Résistantes, un jour. Résistantes pour toujours
Dans les années 1980 l’assemblée nationale populaire à majorité masculine s’apprête à adopter le nouveau Code de la famille, le tristement célèbre « code de l’infamie » comme l’appellent les féministes. Baya Hocine née Mamadi, députée, journaliste et ancienne moudjahida - condamnée à mort à l’âge de 17 ans - monte à la tribune pour contester le projet de loi. Elle est « raillée, sifflée et insultée par des hommes dont aucun n’avait pris part à la guerre d’indépendance ».
Retourner à leurs fourneaux était l’injonction faite aux femmes de cette Algérie indépendante qui gravait dans le marbre un statut de sous-citoyennes à celles qui avaient tout donné pour leur pays. Dans la version de l’Histoire écrite par les hommes, les femmes n’ont donc aucun rôle politique alors qu’elles ont très tôt occupé ce terrain. Ainsi le Front de libération nationale (FLN) durant la révolution n’a compté aucune femme dans ses instances dirigeantes et encore moins dans sa version parti unique au pouvoir post indépendance.
L’historienne Malika Korso rappelle pourtant « le combat permanent » (2) des femmes remontant à leur résistance au 19ème siècle. D’ailleurs, n’ont-elles pas créé des associations comme l’Union des Femmes d’Algérie proche du parti communiste en 1947 ?

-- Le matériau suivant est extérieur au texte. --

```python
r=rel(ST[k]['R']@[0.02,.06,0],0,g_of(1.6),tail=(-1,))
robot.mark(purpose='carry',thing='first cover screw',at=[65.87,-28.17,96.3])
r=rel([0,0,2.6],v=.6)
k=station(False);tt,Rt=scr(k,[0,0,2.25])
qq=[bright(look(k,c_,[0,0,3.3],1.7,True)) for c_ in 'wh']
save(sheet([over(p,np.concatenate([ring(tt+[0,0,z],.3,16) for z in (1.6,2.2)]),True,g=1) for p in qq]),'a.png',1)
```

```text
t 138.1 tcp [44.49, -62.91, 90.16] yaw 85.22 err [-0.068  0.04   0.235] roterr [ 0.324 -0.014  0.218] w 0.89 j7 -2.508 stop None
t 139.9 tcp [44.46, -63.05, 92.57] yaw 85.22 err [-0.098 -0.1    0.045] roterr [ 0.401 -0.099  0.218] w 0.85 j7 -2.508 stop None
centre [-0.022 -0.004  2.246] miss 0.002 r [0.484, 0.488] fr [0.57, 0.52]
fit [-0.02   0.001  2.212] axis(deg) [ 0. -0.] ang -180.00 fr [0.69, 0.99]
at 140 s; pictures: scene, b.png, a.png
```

Les Algériennes, et parmi elles les anciennes moudjahidates, n’ont jamais cessé leur action politique pour arracher leurs droits de citoyennes et l’ont encore prouvé durant la résistance face à l’islamisme armé et ses groupes terroristes.
Elles étaient aux avant-postes dans les manifestations populaires du Hirak en 2019 où elles ont porté leurs revendications malgré les réticences et le fameux « ce n’est pas le moment ». La contestation féministe n’a pas faibli bien qu’elle s’exprime aujourd’hui sous d’autres formes.
Malika Korso souligne également que : « longtemps ignorée de l’Histoire, frustrée de sa mémoire, rendue presque amnésique, en tous cas absente de la vie de la nation, la femme milite pour sa présence dans le combat d’aujourd’hui comme elle a milité hier pour avoir sa place dans le combat libérateur ».
La relève semble toutefois assurée par de jeunes cinéastes, des écrivaines, des universitaires et des historiennes pour garder vivante l’aspiration des Algériennes à la reconnaissance de leurs luttes historiques et à leur aspiration d’égalité.